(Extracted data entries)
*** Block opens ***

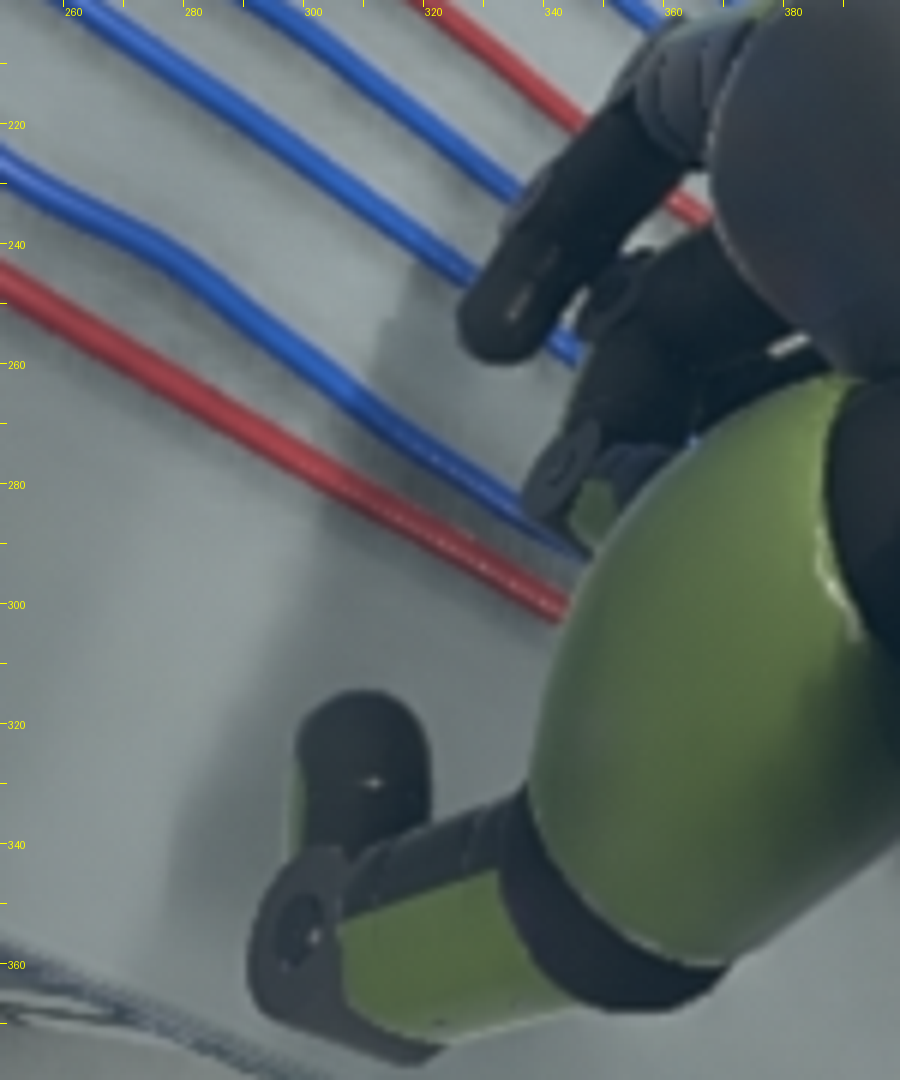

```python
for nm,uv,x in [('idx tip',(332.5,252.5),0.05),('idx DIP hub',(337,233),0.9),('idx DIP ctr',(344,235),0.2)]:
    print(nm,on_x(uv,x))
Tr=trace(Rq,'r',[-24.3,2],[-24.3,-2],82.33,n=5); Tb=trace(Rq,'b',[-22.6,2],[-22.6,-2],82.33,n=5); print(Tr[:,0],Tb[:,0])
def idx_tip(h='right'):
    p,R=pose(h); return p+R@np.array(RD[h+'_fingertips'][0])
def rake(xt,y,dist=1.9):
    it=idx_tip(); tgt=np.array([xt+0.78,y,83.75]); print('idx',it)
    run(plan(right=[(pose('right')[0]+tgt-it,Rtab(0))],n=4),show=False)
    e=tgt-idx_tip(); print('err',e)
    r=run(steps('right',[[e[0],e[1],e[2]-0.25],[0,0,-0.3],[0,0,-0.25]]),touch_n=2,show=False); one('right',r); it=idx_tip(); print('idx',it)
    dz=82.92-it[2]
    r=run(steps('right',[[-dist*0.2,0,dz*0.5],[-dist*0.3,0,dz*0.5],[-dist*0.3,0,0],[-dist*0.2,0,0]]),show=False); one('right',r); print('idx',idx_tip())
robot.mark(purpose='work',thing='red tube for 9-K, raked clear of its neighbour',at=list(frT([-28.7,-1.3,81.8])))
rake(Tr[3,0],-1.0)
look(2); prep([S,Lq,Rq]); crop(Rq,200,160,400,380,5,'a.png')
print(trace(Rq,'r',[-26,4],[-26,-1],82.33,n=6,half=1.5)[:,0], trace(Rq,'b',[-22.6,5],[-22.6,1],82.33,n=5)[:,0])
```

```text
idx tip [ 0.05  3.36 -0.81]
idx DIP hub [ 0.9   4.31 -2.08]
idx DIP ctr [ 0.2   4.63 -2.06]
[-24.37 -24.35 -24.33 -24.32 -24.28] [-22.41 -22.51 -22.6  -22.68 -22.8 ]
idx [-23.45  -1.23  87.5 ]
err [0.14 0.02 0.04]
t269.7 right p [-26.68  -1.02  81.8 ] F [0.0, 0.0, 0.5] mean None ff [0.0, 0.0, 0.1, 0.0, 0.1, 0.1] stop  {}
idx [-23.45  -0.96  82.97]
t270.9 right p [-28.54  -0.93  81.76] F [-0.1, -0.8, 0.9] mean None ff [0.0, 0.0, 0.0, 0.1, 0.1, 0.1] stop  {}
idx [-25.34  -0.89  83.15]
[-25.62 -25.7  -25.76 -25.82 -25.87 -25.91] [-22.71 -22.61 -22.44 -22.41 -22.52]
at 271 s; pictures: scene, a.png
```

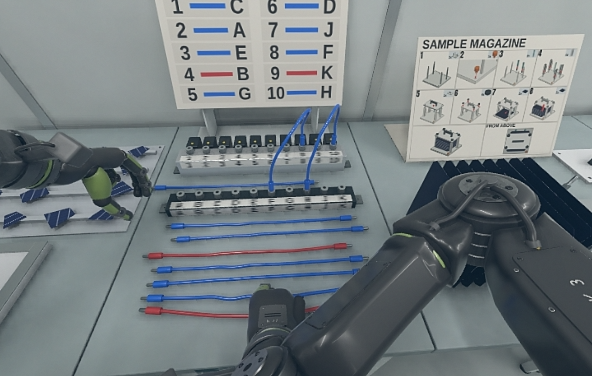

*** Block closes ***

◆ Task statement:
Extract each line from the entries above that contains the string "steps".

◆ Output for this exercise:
    r=run(steps('right',[[e[0],e[1],e[2]-0.25],[0,0,-0.3],[0,0,-0.25]]),touch_n=2,show=False); one('right',r); it=idx_tip(); print('idx',it)
    r=run(steps('right',[[-dist*0.2,0,dz*0.5],[-dist*0.3,0,dz*0.5],[-dist*0.3,0,0],[-dist*0.2,0,0]]),show=False); one('right',r); print('idx',idx_tip())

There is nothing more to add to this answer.